- Shands Location in California
- Coordinates: 39°25′31″N 120°46′51″W﻿ / ﻿39.42528°N 120.78083°W
- Country: United States
- State: California
- County: Nevada County
- Elevation: 4,636 ft (1,413 m)

= Shands, California =

Shands was a settlement in Nevada County in the U.S. state of California, located on the San Juan Ridge, about 21/2 miles west of Graniteville, and just northeast of the intersection of the present-day North Bloomfield – Graniteville Road and Spanish Mine Road, near Cherry Hill. The site is at an elevation of 4636 feet.

There is little in the historical record about the settlement and what there is, is not always consistent. As best as can be determined, a Canadian named John Shand [sometimes spelled Shann], established a store in the locality before November 20, 1853, as there are references to Shand's store in local newspapers. Among other things, he grew produce to sell to miners.

At around the same time, Ann [sometimes spelled Anne] Adams McDonnel and Richard William McDonnel arrived in California from England and moved to the Graniteville area where Richard became a miner. In the spring of 1853, Richard left home to go to Marysville for provisions and is believed to have died while trying to cross the swollen Yuba River. To support herself and her young daughter Emily, Ann opened a boarding house. She was acknowledged to be a “splendid cook“. In 1856, she married John Shand. Sometime prior to 1859, John and Ann acquired a new home in the area where the Eureka Lake and Water Company was preparing to construct a new flume, and opened a boarding house.

Under the direction of French engineer Benoit Faucherie, the Magenta Flume, 7 feet wide, 1400 feet long and 165 feet high was constructed across the valley leading to Cherry Hill. During the construction process, Ann fed the workmen. Thereafter, her boarding house became known as Magenta House. In the 1860s, with the rise in importance of the Henness Pass Road between Marysville and the Territory, later State, of Nevada, Magenta House became an important stop for travelers. The place was very popular, in large part because of Ann's dedication. There is a report of a wagon train arriving at 4 AM and being so impressed by Ann's service that each man gave Ann a five dollar gold piece.

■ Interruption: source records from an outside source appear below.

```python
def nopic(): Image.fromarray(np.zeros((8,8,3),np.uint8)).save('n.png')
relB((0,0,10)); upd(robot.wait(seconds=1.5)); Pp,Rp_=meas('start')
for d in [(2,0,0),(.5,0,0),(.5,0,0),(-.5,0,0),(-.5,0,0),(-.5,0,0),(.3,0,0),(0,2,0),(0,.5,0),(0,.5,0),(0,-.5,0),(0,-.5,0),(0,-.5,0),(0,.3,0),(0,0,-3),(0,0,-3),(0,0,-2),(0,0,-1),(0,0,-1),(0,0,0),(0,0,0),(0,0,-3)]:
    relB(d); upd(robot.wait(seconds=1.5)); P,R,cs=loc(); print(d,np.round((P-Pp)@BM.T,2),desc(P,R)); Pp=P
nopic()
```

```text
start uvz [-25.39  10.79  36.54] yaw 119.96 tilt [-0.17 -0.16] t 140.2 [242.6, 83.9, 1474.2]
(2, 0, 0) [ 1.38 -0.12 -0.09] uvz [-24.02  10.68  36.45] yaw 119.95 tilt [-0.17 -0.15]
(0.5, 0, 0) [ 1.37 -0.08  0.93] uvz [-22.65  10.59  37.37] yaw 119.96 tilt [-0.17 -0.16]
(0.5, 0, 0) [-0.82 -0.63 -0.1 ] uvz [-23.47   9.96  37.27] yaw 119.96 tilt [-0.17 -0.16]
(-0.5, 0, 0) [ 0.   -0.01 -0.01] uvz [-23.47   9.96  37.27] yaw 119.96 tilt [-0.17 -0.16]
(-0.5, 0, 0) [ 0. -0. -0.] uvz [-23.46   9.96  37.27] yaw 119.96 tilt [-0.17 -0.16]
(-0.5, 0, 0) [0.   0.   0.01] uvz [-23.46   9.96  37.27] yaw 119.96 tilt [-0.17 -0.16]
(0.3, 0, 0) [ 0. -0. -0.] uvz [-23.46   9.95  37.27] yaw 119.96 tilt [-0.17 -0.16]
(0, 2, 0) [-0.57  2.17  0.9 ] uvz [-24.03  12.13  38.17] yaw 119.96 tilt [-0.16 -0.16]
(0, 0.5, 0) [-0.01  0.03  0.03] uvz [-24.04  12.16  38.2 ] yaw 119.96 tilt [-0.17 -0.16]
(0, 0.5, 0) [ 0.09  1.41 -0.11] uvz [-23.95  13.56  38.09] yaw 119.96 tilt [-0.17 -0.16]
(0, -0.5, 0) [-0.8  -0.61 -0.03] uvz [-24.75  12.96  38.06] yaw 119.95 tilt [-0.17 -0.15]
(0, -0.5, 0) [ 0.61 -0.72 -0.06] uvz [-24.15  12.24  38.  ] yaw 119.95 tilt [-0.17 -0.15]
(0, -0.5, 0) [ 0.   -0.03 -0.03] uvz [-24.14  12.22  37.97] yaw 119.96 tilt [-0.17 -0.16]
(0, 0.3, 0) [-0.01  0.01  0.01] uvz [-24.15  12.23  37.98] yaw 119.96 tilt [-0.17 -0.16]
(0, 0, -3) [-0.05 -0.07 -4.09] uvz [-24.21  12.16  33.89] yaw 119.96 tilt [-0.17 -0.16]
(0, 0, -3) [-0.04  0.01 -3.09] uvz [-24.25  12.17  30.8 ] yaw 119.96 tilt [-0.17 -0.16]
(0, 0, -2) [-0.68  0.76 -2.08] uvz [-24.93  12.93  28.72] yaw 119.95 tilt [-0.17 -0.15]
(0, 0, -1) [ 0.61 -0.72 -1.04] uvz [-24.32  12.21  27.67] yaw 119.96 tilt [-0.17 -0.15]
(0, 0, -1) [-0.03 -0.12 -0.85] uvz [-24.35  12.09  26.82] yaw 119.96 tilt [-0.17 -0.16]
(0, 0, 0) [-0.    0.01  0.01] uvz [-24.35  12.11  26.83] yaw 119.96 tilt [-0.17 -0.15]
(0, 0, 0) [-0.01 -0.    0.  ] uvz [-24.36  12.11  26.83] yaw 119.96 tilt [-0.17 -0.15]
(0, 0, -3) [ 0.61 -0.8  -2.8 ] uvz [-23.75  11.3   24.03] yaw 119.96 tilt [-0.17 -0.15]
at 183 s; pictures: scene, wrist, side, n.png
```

Described as a "landmark of the pioneer days" Magenta House was an impressive establishment. It had a dining room that could serve 30 people at a setting and an upstairs bedroom with 24 straw beds on each side. It had a barn that could accommodate 60 horses as well as pens for various animals. It had its own vegetable garden and fruit trees, with a sophisticated watering system fed by a large tank built on the side of the hill.

In addition to the important travel stop, there was also some mining and lumbering around Shands. Shands was located on one of the gold-bearing gravel channels that ran down the San Juan Ridge. Lindgren reports small areas of gravel at Shands “100 feet thick, composed of well-washed pebbles and covered by subangular gravel.” Shands was also connected to the world's first long-distance telephone line which connected all the mining towns on the ridge.

There is an interesting report of an argument between John Shand and an unidentified person. Ann came to John's assistance whereupon the assailant turned on her. John drew his pistol and killed the assailant. John was not arrested.

John Shand died in the late 1860s. Ann continued to run the Magenta House. In 1874, she petitioned the county for $5100 (~$ in ) in claimed damages to her water tank. In 1875, she married Michael Quinn. The Quinns continued to operate the Magenta House, and there is a reference to Shands being called Quinns Ranch. Ann died in 1899 and was buried in the North Bloomfield cemetery. Magenta House then passed to her son W. G. Shand, who lived in Graniteville. Michael Quinn continued to operate the inn until his health began to decline around 1908, at which point the inn was operated by a Chinese cook, known as "Charley Rabb." In 1915, Michael moved to the Masonic home in Alameda to "spend the rest of his days."

Interviewed in 1947, Ann Shand's granddaughter, Anna Loomis, confirmed many of the facts reported above. She particularly mentioned that her grandmother was an excellent cook noted for her hospitality. She stated that the Magenta House still stood but others lived there and the flume had been replaced by a water pipe line.